I want to speak a little more about the research paper “Disrupting Violence, Protecting Lives: Strangulation Laws and Intimate Partner Homicides”, which is very compelling and shows beyond reasonable doubt that treating non-fatal strangulation as a stand-alone criminal offence saves lives. The paper analyses nearly 30 years of data linking non-fatal strangulation laws across the United States with detailed homicide statistics. The researchers show that, where non-fatal strangulation laws were introduced, intimate partner homicides fell dramatically.
Among adults aged 18 to 49—the age group that is most affected—US states saw a 14 per cent reduction in female intimate partner homicide and a 27 per cent reduction in male intimate partner homicide, compared with what would have otherwise occurred. Those are not modelling assumptions or advocacy claims; they are causal effects derived from a rigorous two-stage difference-in-differences methodology. The study goes further. It finds no similar reductions in killings by strangers, which tells us that the laws did not simply coincide with wider crime declines. Instead, the drop is specific, targeted and clearly linked to non-fatal strangulation legislation.

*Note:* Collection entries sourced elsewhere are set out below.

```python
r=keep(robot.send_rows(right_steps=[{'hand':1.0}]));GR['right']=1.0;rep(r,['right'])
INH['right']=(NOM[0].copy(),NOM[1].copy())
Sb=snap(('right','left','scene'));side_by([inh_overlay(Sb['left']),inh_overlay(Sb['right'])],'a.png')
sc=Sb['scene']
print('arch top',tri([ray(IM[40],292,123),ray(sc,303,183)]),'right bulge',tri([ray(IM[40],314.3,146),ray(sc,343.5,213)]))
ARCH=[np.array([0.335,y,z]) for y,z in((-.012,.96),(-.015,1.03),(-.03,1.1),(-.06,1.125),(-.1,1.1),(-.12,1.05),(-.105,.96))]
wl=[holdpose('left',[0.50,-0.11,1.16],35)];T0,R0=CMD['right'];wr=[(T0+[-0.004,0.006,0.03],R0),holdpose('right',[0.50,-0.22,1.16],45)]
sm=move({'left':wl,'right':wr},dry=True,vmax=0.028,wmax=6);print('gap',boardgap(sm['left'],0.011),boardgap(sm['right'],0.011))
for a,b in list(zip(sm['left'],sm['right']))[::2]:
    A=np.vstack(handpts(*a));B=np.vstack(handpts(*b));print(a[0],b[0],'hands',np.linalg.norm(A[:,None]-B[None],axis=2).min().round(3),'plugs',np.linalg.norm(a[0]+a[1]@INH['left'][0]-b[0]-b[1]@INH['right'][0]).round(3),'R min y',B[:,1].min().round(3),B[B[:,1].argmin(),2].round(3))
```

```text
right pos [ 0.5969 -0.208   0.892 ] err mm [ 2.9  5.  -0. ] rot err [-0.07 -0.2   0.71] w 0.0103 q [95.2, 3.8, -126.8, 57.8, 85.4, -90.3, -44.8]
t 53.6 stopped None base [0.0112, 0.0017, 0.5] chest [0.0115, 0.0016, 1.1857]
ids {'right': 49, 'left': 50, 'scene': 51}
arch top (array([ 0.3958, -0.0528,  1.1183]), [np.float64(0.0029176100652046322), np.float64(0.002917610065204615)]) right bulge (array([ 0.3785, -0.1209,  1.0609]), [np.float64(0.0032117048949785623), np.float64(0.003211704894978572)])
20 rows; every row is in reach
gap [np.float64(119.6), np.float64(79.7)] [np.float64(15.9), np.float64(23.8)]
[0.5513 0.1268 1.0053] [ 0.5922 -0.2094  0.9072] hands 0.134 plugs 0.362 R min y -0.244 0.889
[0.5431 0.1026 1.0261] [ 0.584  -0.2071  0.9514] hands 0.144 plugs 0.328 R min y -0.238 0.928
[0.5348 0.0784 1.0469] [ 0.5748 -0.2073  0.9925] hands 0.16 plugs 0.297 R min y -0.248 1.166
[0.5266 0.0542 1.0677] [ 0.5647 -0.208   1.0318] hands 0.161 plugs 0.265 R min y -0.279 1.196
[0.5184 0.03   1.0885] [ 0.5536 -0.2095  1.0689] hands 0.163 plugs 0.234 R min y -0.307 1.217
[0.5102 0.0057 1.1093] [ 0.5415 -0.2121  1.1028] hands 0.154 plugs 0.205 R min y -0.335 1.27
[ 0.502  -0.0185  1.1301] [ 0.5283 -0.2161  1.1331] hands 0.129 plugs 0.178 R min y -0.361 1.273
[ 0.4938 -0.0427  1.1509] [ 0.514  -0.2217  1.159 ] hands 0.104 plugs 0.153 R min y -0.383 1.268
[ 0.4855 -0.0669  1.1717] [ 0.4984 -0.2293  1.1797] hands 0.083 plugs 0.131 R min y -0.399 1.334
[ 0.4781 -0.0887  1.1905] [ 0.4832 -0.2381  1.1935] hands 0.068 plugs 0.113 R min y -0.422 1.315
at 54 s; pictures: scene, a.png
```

Why do we care? We care because non-fatal strangulation is one of the strongest predictors of later homicide. We know that it often leaves little visible injury and, historically, it has been treated as a simple assault. The research explains that that legal vacuum has had fatal consequences. Victims would be nearly killed, yet the police could often charge only a minor offence. That had the effect of weakening justice responses, sending the wrong message to perpetrators and leaving the victims exposed.

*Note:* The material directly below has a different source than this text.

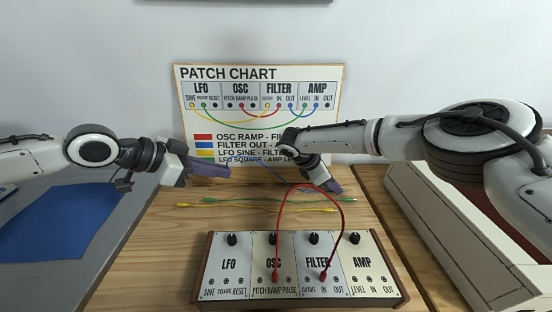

Where laws have been introduced, things have changed, as the study shows. Police classify more intimate partner violence cases as aggravated assault and arrest rates for aggravated IPV have increased, especially in cases involving women who are most exposed. In other words, the law empowers earlier, stronger intervention, thus breaking the pathway from non-fatal strangulation to homicide.
The evidence is clear that a stand-alone non-fatal strangulation offence saves lives. In Scotland, we do not yet have such an offence. I know that the Scottish Government has stated that it does not believe that a stand-alone offence is necessary at this time, and it has made various arguments about existing laws on assault, attempted murder and so on. I also know that ministers have said that they will keep the matter under review. However, the current legal framework is insufficient.
Although we might introduce additional legislative complexity with a stand-alone offence, we would also improve outcomes. Fundamentally, the evidence that is before us shows that general assault laws do not deliver the same prevention effect. The specificity of the offence—the formal legal recognition of strangulation as a distinct high-risk act—enables justice systems elsewhere to intervene earlier and more effectively.
The Government states that it is committed to reducing violence against women and girls but, on this matter, the evidence goes beyond principle: it is empirical. The question for us now is simple: if we know that, as proven by the research that I mentioned, action can prevent homicides, why would we wait? It is time for us to act.